El teletrabajo, una modalidad que se funda en las nuevas tecnologías de la comunicación, constituye una tendencia cada vez más extendida y alentada.
Hasta hace no pocos años, los análisis sobre el uso de estos dispositivos, incluso los estudios puntuales sobre el rol de la telefonía celular en el 11-M de Madrid y las manifestaciones convocadas a través de facebook, estaban centrados en usuarios adultos. Sin embargo, en los últimos años y en sintonía con la evolución exponencial que se registra en el desarrollo y accesibilidad de estos artefactos, los niños y jóvenes aparecen como el nuevo público cuya relación con la tecnología merece ser considerada.

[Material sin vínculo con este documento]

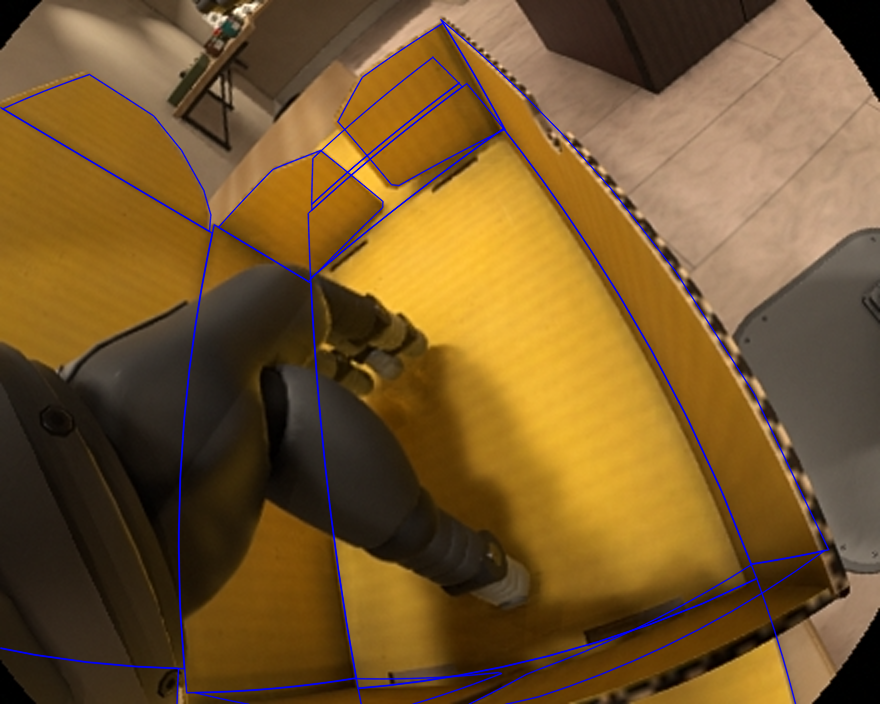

Así, en poco más de un lustro ese grupo etario pasó del locutorio para consulta o uso lúdico a la notebook en la habitación; de la búsqueda de datos en bibliotecas a las tareas encomendadas y resueltas por Internet, y a la creación de grupos de estudio virtuales. El celular, antes propiedad exclusiva de los padres, está en manos -en no pocos casos- de cada miembro de la familia y dejó de ser un mero emisor o receptor de mensajes para sumar herramientas de conectividad.

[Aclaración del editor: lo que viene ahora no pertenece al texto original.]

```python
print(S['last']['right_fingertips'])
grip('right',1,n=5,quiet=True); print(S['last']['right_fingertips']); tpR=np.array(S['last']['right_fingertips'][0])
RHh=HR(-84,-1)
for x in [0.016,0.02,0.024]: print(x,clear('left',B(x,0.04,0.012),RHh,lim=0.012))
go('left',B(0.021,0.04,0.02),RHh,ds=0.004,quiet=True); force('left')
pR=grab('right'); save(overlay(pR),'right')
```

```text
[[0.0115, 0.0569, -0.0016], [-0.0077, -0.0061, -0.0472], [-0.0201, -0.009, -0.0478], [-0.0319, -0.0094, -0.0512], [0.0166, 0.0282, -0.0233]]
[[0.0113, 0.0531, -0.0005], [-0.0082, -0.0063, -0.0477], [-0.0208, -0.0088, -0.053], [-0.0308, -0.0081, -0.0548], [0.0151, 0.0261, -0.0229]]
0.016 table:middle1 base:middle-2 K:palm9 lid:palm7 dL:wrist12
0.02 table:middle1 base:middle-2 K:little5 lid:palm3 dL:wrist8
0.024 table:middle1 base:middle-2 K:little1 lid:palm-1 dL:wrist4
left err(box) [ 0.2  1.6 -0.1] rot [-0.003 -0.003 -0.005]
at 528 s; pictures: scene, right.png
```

En los últimos días se conoció la novedad de un estudio realizado en el país entre 1200 jóvenes de 11 a 17 años, que revela que 6 de cada diez adolescentes tiene perfil en una red social, y que en la franja de 15 a 17 años esa cifra trepa al 90 por ciento.
Es una de las conclusiones que volcó la directora del programa Escuela y Medios, del Ministerio de Educación de la Nación a un libro en el que se analiza -entre otros tópicos- cuántas horas pasan los chicos frente a la pantalla -y frente a qué pantalla- y qué cambios culturales revelan estas tendencias.
Más allá de las conclusiones a las que pudo arribar la autora, que traza una interesante radiografía de esta temática, conviene no perder de vista que ninguna herramienta es, en sí, buena o mala: en todo caso, es el uso lo que define su efectividad y conveniencia. En este punto es interesante analizar qué papel han ido asumiendo los adultos frente al acceso de los chicos a la tecnología, qué conocimiento tienen de los recursos con los que estos se manejan y en qué medida se involucran con los contenidos a los que acceden.
También conviene repasar las recomendaciones que se vienen haciendo en materia sanitaria sobre los riesgos que involucra el sedentarismo y su efecto en el aumento de sobrepeso que se registra, en gran medida, en la población infantil y juvenil de los países desarrollados y también en el nuestro.
Más allá de eso, cuestiones como el mejor aprovechamiento posible de una herramienta tan poderosa con fines informativos y sociales, y la contrapartida de riesgos que implican la publicación de datos personales o situaciones de acoso, son aspectos cruciales de una situación que superó hace tiempo la categoría de fenómeno, para convertirse en un modo de vida. Y que, como tal, no puede ser negado, ni admite la prescindencia.